En el campamento militar permanecimos un año juntos, hasta que yo pedí la excedencia en la milicia y me marché a ejercer como médico en la sociedad civil. Tú, quedaste militarizado. Sin embargo, seguíamos en contacto y nos contábamos nuestros avatares. Tú, según me contabas, que seguías de capellán castrense pero la joven; esa novia de tu juventud, la tenías omnipresente.
Al año de desvincularme del Ejército, decidí casarme y, acudiste a mi boda. Tu presencia me alegró sobre manera pero para ti, según me contaste, supuso un verdadero suplicio. ¿Por qué yo no? La pregunta no tuvo respuesta y, como consecuencia, regresaste al cuartel más confundido que estabas.

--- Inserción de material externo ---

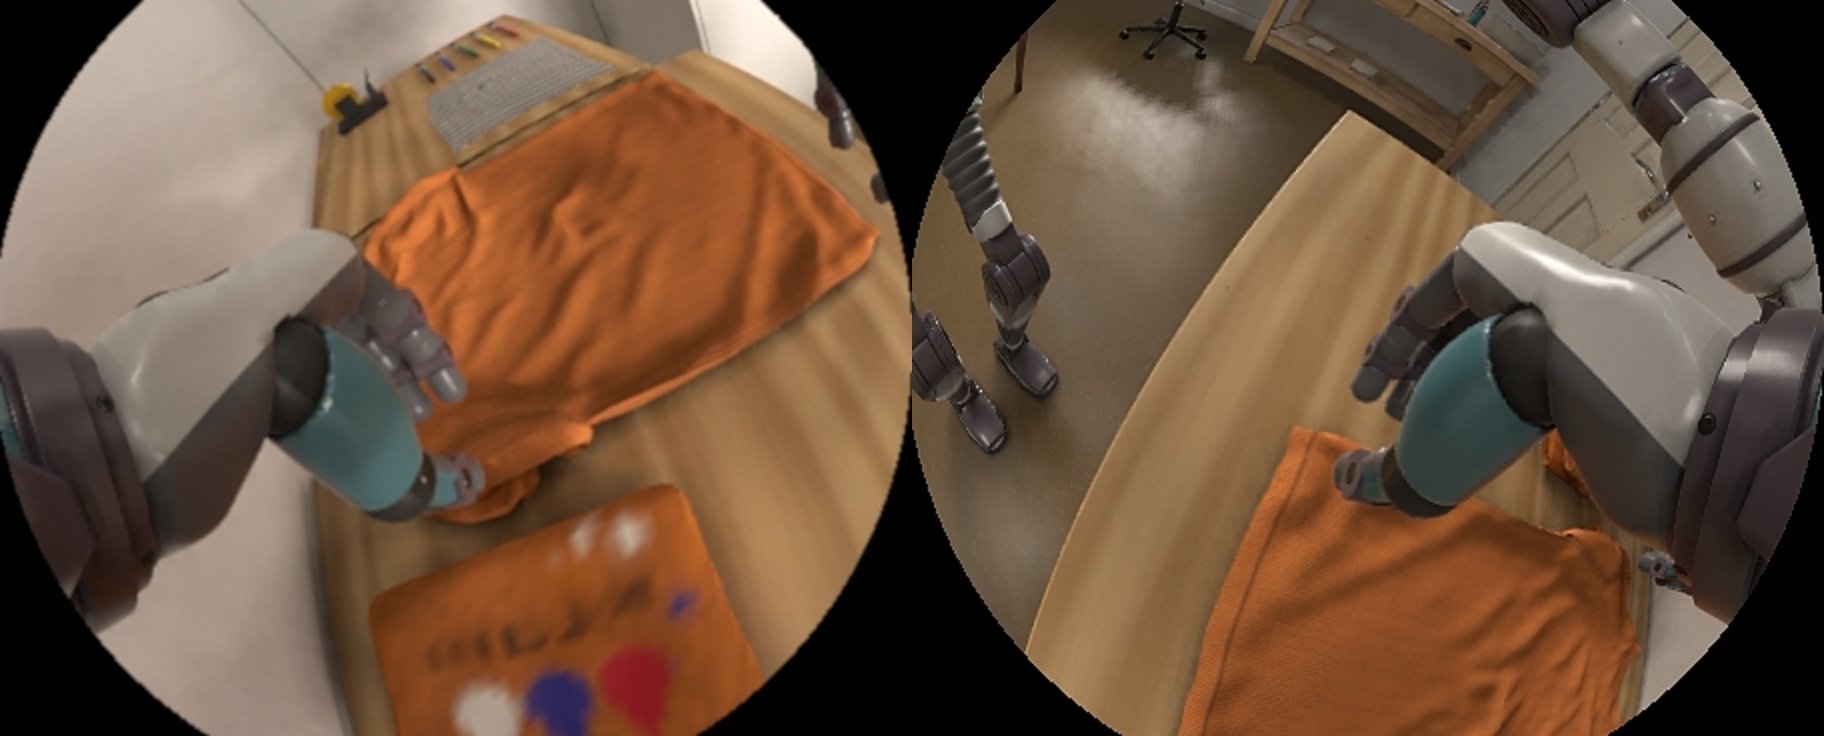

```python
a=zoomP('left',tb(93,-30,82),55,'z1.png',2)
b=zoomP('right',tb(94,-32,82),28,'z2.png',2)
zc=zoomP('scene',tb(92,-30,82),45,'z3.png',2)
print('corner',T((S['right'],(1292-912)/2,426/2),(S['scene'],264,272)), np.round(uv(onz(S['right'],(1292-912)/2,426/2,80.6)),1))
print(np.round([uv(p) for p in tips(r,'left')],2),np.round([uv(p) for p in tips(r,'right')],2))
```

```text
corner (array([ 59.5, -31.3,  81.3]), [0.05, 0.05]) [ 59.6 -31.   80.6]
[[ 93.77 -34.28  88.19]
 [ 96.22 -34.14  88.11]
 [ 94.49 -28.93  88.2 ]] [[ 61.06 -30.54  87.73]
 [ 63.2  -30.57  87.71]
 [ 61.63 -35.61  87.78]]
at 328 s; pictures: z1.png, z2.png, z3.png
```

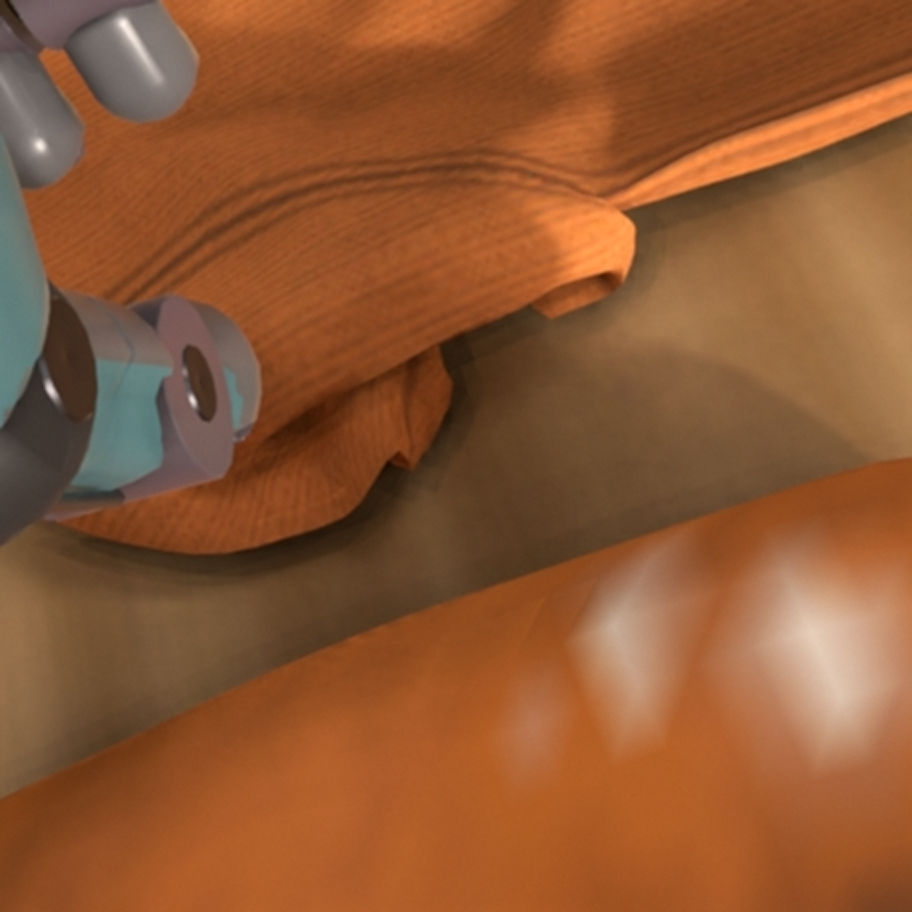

Ahora, pasados más de 50 años, coincidimos en Madrid, casi irreconocibles y, quedamos en comer juntos en un conocido restaurante. Allí, nos hemos contado nuestras peripecias acaecidas en el aquel campamento militar y, las ocurridas con posterioridad. Mi contertulio pareció estar necesitado de contar cuanto llevaba oculto durante tantos años y que, no supo o no pudo contar a nadie. Probablemente no encontró en muchos años el interlocutor válido.
Las palabras le fluían a borbotones y, apenas me dejaba hablar. Tenía la imperiosa necesidad de verter al exterior toda la ponzoña que creía llevar y que le tenía poco menos que cautivo. No tardó tiempo en contarme que llamó a su chica y, a escondidas, llevaba una doble vida. “No, Joaquín, no,-afirmaba- no he tenido valor a colgar los hábitos ni a dejar a quien ha sido todavía lo es, el verdadero amor de mi vida. He sido consciente de que canónicamente estoy cometiendo una tropelía y, por tal motivo, pedí una dispensa como cura castrense, y me dediqué a dar clases en un instituto de enseñanza media, de las asignaturas de Latín y Filosofía.

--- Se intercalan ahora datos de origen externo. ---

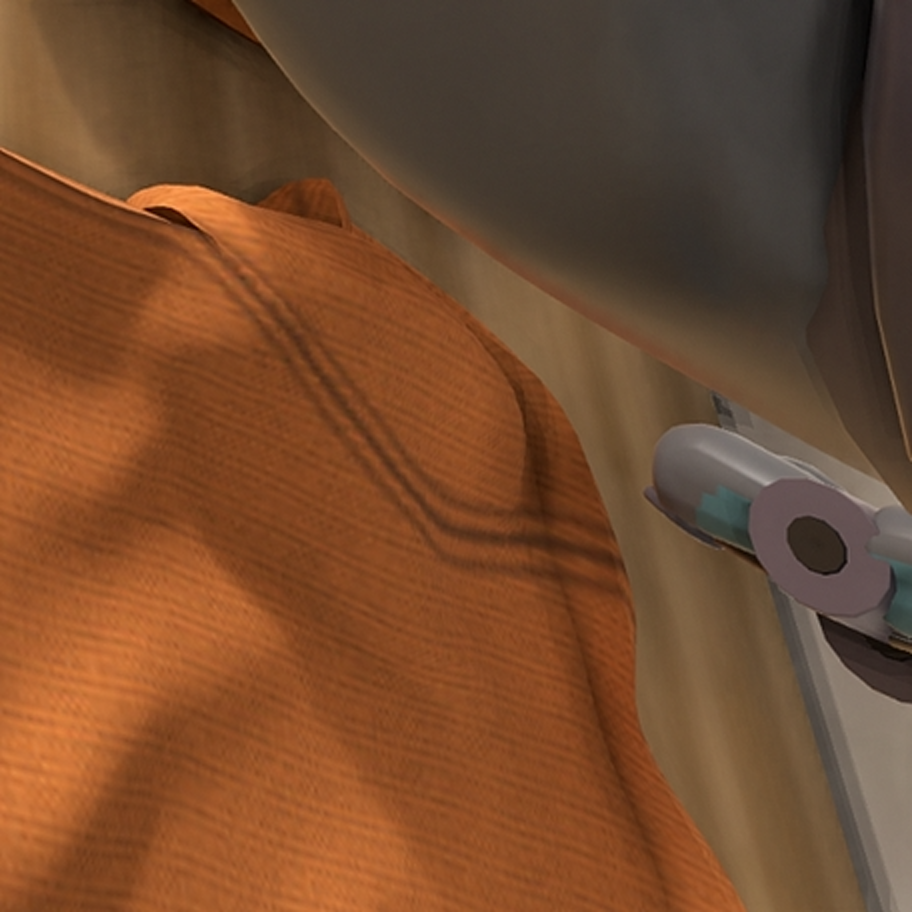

Así estuve durante dos cursos escolares pero, siempre surgían el pero, Joaquín, echaba de menos el ejercicio sacerdotal castrense y, como consecuencia, me incorporé, de nuevo. Le miro y, antes de que abra la boca me dice: “Sí, Joaquín, mantengo también a mi familia, son mis pies y mis manos en la vida, a discreta distancia. Tengo la suerte de no ejercer en una parroquia y, al cuartel vengo todos los días y permanezco cuando tengo guardia. El resto del tiempo, lo paso en casa con mi mujer aunque no estamos casados oficialmente”.

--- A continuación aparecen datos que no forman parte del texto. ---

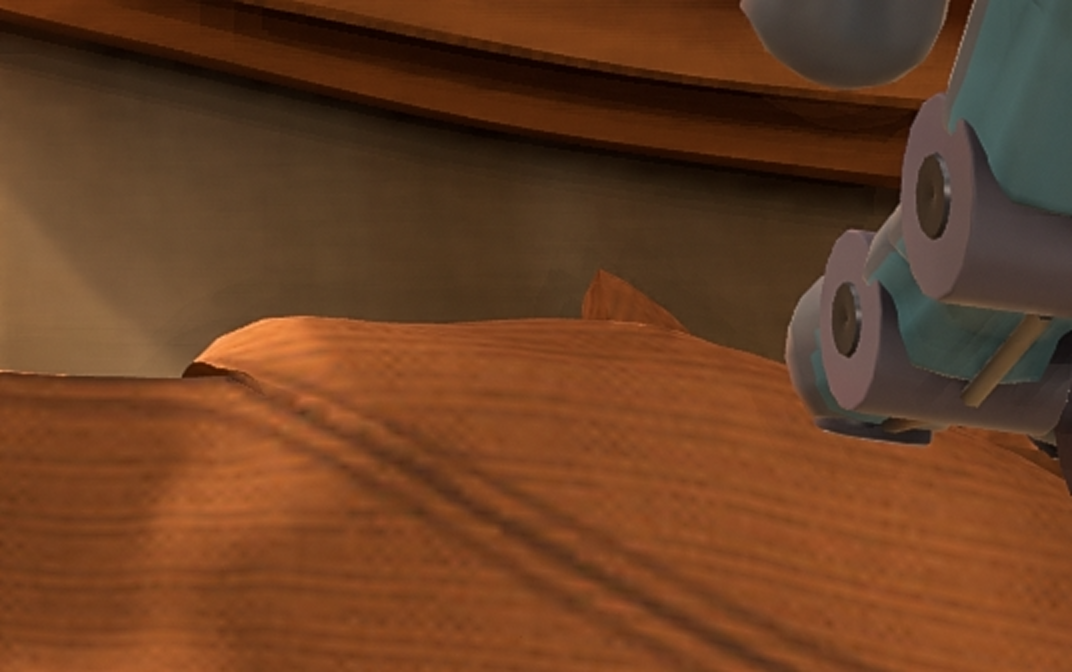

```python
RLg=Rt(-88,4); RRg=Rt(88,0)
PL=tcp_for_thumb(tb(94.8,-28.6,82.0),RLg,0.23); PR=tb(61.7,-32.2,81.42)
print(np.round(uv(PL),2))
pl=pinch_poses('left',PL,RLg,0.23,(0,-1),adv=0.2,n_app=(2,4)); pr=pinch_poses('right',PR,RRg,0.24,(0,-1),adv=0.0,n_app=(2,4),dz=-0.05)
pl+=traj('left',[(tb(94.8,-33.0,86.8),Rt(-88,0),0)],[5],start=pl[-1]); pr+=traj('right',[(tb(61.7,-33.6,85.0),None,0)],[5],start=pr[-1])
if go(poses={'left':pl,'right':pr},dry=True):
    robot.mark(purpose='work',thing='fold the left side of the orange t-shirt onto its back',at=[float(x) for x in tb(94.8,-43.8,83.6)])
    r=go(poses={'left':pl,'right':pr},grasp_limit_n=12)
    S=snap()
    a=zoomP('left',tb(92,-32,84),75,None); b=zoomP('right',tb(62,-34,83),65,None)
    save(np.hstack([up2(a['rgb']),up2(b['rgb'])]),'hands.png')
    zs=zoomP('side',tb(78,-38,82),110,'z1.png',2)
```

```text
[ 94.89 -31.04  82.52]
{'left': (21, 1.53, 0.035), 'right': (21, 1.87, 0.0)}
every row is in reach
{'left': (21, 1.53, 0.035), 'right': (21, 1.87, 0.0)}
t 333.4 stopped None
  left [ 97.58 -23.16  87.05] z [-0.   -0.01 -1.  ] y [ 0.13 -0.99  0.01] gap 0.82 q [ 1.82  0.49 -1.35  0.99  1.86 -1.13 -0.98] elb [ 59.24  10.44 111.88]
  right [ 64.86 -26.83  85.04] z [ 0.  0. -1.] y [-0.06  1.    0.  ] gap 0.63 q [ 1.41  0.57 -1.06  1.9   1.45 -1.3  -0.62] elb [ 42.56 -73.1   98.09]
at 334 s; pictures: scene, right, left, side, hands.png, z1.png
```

Rompe a llorar como una Magdalena. Alza la vista, se enjuga las lágrimas y me dice: “Sigo enamorado de mi novia de toda la vida que ahora, tiene 75 años, pero, a la vez, también sigo enamorado de mi sacerdocio. Por tal motivo, tomé la decisión de convivir con los dos amores de mi vida. ¡Qué gran contradicción!”.
Ahora, el Papa Francisco está derribando barreras pero, para mí ha llegado tarde. Sin embargo, por mi mente pasa pedir audiencia para visitarle en el Vaticano y contarle mi vida. ¿Crees que me recibirá?
“La vida, Joaquín, que pudo ser preciosa, ha significado un verdadero calvario para mí y para mi mujer, que ha sido consecuente con la situación”. La voz se le iba apagando y sabía que le escuchaba con atención.
De pronto irrumpe preguntándose “¿Por qué los curas católicos no pueden casarse como los de otras religiones cristianas?” Sí, Joaquín ¿Por qué?” Nos miramos unos momentos, atónitos, y, tras un silencio sepulcral, nos fundimos en un fuerte abrazo. No tenía otra respuesta.